必死の捜索にもかかわらずサマンサは遺体となって30マイルほど離れた山中から発見された。しかしFBIたちのプロファイリングは更に進み、容疑者は24時間以内に同じような犯罪を繰り返すとした事から、市民たちは必死に近所の怪しい人たち(プロファイリングにあてはまる人)を探した。結果容疑者を逮捕する事に成功。発表された容疑者の写真はプロファイリングそのもので、目撃情報もそっくりだった。

容疑者 

インタビューを受ける犯人の母親。

しかもアンバーアラートはこれらの誘拐連れ去りを抑止する効果もかなりある。なにせ、犯人にとってみれば敵は警察だけでなく隣近所一般市民にまで広がり、いったん行動を始めると、隠れ場所がなくなってしまうからだ。誘拐をすればイコール死刑。これはかなりの抑止はありそうだ。

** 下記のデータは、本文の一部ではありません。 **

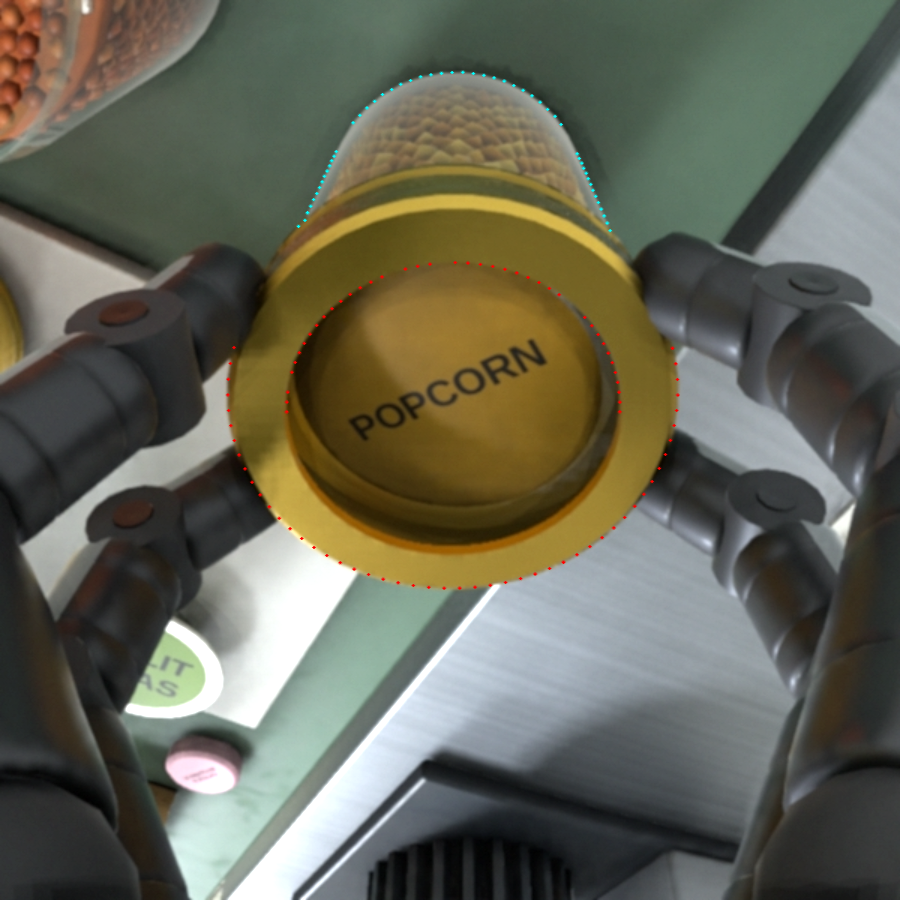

日本もこの手の犯罪が増えてきている、特にプロファイリングのように、25−45歳前後の男が年少者の性的いたずらを目的とした誘拐連れ去り事件がニュースでもよく聞かれるようになった。日本ではMediaをとおしての協力は得られないだろうが、一般市民の協力は得られるだろう。特に日本では携帯電話がアメリカより発達しているので、これを使った防犯システムの構築はそれほど難しくはないのではないだろうか。 また特に犯罪学が進んでいない日本においてはこれらアメリカでおこなわれている犯罪をしっかり研究する事によってそれらを抑止する事もできるのではないだろうか。